KETIKA ORGANISASI MULAI DI TINGGALKAN
Beberapa tahun
terakhir, kehidupan organisasi mahasiswa mulai mengalami perubahan. Ruang-ruang
rapat yang dahulu dipenuhi diskusi kini sering terlihat sepi. Banyak mahasiswa
lebih memilih pulang setelah kuliah, mengejar nilai akademik, atau menghabiskan
waktu di media sosial. Sebagian mahasiswa menganggap organisasi hanya membuang
waktu, penuh konflik, dan tidak memberikan manfaat yang nyata bagi masa depan.

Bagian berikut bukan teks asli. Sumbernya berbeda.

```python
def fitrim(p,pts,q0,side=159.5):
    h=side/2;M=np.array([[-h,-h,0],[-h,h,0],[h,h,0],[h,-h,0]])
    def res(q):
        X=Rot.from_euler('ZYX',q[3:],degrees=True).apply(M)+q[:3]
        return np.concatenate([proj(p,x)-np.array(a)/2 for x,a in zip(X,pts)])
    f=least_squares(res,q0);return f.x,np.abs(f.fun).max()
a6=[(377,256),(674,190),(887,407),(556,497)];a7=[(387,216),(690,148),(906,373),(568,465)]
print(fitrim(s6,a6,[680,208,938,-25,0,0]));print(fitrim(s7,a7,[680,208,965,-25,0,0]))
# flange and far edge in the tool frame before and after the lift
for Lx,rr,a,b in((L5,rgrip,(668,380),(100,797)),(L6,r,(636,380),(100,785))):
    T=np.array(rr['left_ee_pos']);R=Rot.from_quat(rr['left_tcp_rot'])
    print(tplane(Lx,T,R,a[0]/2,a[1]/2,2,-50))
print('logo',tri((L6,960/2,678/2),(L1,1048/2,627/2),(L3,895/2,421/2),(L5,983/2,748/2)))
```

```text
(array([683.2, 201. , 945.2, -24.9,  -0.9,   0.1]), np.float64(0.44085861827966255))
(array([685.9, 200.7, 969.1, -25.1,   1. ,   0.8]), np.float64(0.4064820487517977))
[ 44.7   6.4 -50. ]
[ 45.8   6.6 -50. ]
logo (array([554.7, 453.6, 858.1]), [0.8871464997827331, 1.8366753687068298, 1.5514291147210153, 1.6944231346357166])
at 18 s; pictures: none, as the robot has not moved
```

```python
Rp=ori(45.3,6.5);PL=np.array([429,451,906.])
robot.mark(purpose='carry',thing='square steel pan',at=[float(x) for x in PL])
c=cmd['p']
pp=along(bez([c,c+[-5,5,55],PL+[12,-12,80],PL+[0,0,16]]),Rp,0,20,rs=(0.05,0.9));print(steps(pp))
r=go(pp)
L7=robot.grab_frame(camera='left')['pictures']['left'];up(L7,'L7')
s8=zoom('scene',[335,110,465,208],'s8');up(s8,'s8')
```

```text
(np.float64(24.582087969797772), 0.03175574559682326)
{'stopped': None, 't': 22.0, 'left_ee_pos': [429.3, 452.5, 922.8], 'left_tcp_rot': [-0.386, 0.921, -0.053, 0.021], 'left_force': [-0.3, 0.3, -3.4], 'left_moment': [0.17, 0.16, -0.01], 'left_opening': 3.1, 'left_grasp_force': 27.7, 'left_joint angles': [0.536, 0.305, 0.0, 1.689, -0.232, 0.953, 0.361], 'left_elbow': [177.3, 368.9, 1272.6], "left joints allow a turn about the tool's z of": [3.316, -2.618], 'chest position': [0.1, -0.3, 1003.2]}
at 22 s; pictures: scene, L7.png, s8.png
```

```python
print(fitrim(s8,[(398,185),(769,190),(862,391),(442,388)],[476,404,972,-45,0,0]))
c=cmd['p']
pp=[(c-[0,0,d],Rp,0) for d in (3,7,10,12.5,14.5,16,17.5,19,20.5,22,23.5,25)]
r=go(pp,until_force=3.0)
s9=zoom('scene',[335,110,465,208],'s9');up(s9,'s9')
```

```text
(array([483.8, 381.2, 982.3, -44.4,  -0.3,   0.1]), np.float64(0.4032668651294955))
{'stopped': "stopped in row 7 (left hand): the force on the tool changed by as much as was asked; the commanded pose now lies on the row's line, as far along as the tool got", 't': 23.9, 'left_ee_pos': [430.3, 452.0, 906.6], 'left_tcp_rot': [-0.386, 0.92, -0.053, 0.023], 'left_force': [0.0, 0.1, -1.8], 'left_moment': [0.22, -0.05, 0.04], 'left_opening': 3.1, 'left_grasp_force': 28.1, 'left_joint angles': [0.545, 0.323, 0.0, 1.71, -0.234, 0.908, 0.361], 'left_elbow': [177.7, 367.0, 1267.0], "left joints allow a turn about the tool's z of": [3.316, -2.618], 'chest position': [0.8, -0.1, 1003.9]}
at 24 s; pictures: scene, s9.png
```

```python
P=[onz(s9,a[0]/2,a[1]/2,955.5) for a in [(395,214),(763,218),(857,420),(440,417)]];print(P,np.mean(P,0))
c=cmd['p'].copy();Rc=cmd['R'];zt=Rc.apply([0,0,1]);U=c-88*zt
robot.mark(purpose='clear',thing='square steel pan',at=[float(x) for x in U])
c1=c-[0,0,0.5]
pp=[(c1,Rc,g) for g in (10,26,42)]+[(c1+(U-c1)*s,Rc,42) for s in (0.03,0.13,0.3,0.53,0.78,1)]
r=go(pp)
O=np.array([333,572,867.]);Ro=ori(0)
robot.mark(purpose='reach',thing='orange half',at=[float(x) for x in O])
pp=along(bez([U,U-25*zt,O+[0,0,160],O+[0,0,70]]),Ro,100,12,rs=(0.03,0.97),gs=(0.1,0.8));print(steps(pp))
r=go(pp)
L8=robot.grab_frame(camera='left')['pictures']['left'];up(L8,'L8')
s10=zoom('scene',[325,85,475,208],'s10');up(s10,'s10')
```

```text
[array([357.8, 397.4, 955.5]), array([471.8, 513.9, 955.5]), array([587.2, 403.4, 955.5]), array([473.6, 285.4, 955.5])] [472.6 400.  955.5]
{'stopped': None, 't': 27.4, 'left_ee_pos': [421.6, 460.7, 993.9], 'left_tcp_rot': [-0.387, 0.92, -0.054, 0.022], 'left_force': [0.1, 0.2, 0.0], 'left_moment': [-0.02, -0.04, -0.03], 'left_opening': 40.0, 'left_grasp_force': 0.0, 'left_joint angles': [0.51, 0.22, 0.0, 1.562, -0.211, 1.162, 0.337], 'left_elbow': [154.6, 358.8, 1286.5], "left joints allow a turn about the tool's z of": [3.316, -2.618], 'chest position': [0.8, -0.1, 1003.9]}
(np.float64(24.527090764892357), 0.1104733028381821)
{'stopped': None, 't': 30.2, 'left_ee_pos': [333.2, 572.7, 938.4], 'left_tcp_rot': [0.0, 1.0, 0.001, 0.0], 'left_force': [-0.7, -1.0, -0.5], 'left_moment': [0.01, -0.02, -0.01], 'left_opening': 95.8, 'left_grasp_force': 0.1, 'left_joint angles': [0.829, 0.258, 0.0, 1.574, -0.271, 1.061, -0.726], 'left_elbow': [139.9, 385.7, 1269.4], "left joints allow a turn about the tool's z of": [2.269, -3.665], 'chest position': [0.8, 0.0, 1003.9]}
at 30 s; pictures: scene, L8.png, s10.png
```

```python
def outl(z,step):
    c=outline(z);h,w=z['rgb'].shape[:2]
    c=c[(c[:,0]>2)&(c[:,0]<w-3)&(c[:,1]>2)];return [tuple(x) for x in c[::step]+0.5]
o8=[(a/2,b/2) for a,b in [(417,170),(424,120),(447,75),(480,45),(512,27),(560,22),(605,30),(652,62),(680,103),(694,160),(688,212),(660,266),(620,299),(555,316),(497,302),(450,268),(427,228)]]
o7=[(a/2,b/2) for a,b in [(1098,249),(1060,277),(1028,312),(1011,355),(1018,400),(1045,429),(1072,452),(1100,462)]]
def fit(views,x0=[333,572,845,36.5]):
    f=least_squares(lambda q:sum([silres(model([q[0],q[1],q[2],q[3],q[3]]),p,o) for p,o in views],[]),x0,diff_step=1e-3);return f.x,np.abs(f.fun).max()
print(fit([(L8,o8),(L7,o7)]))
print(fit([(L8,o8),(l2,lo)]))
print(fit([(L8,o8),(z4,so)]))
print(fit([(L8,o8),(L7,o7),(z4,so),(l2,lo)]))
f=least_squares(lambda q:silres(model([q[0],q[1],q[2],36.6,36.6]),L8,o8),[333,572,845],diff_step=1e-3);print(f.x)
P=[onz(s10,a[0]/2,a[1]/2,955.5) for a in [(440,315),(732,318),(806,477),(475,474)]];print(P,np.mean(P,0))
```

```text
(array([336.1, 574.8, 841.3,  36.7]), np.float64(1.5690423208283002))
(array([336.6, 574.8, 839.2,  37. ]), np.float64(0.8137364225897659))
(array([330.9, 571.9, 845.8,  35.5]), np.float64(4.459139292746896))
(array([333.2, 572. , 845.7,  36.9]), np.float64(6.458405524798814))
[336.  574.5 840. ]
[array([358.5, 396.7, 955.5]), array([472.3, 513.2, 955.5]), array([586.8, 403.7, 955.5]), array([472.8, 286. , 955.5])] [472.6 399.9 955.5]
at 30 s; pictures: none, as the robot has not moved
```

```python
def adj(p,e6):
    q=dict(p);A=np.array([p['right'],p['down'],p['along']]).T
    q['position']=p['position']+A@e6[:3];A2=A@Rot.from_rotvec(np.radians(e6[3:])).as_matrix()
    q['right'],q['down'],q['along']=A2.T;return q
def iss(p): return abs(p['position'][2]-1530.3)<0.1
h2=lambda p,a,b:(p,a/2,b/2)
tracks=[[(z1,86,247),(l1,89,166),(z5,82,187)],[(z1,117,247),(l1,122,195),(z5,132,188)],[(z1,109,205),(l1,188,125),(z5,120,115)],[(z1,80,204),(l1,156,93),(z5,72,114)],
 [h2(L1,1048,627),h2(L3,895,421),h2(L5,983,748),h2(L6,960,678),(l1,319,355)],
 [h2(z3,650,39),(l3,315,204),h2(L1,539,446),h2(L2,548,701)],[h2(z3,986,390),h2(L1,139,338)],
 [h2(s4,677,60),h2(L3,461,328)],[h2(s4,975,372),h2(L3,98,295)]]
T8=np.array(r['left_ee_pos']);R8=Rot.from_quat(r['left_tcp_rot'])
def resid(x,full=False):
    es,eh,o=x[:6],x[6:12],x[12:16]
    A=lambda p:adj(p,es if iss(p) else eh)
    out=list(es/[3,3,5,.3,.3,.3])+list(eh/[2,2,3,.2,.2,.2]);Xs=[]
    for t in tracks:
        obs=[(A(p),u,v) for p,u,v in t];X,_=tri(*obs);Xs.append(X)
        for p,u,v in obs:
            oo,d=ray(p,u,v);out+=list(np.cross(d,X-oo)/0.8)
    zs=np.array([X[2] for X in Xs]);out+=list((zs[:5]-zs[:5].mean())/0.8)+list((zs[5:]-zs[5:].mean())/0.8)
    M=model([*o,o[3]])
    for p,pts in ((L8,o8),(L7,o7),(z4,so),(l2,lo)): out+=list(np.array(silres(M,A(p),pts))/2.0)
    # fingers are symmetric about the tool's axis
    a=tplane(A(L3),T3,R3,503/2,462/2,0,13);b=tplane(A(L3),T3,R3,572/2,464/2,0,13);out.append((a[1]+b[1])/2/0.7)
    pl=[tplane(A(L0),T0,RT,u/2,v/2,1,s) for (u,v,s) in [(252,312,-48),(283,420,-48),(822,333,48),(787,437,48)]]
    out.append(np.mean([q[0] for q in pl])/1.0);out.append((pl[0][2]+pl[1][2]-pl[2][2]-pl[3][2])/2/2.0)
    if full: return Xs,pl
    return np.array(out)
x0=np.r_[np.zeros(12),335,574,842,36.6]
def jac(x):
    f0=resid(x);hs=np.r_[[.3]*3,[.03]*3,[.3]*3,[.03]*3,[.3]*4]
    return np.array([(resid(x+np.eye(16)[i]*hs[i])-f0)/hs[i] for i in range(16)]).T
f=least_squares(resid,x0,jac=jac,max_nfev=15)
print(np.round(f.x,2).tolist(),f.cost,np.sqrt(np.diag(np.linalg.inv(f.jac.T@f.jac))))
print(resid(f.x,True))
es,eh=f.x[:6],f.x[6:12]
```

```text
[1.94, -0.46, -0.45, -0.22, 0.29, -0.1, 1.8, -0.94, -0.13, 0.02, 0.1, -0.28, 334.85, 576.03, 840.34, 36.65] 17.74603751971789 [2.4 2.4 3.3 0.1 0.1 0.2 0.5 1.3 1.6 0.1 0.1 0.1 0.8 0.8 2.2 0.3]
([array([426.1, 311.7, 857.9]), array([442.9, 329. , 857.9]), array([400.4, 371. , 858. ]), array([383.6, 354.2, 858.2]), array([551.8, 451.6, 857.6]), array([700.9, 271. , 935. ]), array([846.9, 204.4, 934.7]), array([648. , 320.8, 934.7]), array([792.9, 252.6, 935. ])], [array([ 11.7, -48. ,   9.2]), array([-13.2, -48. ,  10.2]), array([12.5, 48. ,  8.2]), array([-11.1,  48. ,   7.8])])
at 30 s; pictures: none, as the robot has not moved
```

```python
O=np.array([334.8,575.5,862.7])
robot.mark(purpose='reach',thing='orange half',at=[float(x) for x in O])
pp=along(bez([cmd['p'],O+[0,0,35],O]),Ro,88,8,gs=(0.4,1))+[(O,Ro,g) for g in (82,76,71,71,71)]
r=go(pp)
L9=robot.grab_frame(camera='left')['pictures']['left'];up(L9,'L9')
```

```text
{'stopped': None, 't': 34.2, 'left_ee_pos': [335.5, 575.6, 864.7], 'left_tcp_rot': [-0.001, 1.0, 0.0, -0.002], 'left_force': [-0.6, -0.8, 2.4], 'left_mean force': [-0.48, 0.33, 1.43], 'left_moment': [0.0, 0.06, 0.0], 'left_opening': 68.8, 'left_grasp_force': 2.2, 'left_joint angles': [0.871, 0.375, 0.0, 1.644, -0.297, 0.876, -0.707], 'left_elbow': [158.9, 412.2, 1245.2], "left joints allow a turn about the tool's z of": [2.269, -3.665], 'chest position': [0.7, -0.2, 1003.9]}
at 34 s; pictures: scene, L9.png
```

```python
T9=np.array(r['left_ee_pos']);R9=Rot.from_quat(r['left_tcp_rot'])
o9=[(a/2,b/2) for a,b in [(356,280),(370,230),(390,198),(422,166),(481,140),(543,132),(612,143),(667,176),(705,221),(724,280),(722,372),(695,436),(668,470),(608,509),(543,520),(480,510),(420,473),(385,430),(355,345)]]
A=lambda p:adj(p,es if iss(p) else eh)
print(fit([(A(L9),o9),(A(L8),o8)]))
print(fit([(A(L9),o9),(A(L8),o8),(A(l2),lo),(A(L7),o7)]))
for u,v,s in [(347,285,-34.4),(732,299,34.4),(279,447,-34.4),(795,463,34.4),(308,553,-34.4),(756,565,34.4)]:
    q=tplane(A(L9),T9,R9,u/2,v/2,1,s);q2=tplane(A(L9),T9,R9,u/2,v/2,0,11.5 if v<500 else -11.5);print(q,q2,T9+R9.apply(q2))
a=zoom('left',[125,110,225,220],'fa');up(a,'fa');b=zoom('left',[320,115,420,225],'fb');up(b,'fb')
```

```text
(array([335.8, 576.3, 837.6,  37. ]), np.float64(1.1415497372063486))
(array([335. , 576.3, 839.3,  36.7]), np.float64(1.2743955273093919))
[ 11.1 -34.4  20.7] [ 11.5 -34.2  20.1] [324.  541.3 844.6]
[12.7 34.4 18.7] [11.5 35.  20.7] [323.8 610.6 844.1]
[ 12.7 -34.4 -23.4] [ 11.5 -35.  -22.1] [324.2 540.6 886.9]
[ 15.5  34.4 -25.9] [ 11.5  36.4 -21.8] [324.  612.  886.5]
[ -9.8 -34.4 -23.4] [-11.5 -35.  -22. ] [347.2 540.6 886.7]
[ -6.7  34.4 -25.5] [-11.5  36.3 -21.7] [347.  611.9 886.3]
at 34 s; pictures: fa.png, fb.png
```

Akibatnya, jumlah mahasiswa yang bersedia terlibat dalam kepengurusan maupun
kegiatan organisasi terus menurun.
Kondisi ini
membawa dampak yang semakin nyata terhadap keberlangsungan organisasi
mahasiswa. Banyak program kerja yang telah dirancang tidak berjalan secara
maksimal karena minimnya partisipasi anggota. Beban kepengurusan akhirnya hanya
bergantung pada beberapa orang yang masih memiliki kepedulian untuk
mempertahankan organisasi. Sementara sebagian mahasiswa lain lebih memilih
menjadi pengamat tanpa ikut mengambil peran. Semangat kebersamaan dan rasa
memiliki terhadap organisasi perlahan mulai berkurang, sehingga kegiatan
organisasi tidak lagi menjadi ruang yang ramai dengan ide, diskusi, dan
kreativitas mahasiswa.
Perubahan pola
pikir mahasiswa terhadap organisasi juga menjadi salah satu penyebab semakin
berkurangnya minat untuk terlibat dalam berlembaga. Sebagian mahasiswa
memandang bahwa pengalaman organisasi tidak memiliki hubungan langsung dengan
kebutuhan mereka saat ini, terutama ketika tuntutan akademik dan perkembangan
teknologi semakin meningkat. Mereka lebih memilih mengikuti kegiatan yang
dianggap memberikan hasil cepat dan praktis dibandingkan menghabiskan waktu
dalam organisasi yang membutuhkan proses, komitmen, dan tanggung jawab. Karena
itu, nilai-nilai seperti kepemimpinan, kerja sama, solidaritas, dan kepedulian
sosial yang biasanya dibangun melalui organisasi mulai semakin jarang dirasakan
oleh mahasiswa.
Jika kondisi ini
terus berlangsung, organisasi mahasiswa dapat kehilangan perannya sebagai wadah
pembelajaran dan pengembangan karakter. Regenerasi kepemimpinan menjadi semakin
sulit karena semakin sedikit mahasiswa yang bersedia mengambil tanggung jawab
untuk melanjutkan perjuangan organisasi. Organisasi yang seharusnya menjadi
tempat berkumpulnya gagasan, membangun solidaritas, dan melahirkan generasi
yang peduli terhadap lingkungan kampus maupun masyarakat perlahan dapat
kehilangan eksistensinya. Pada akhirnya, berkurangnya minat mahasiswa terhadap
organisasi bukan hanya menjadi persoalan internal lembaga, tetapi juga menjadi
tantangan bagi keberlanjutan gerakan mahasiswa di masa depan.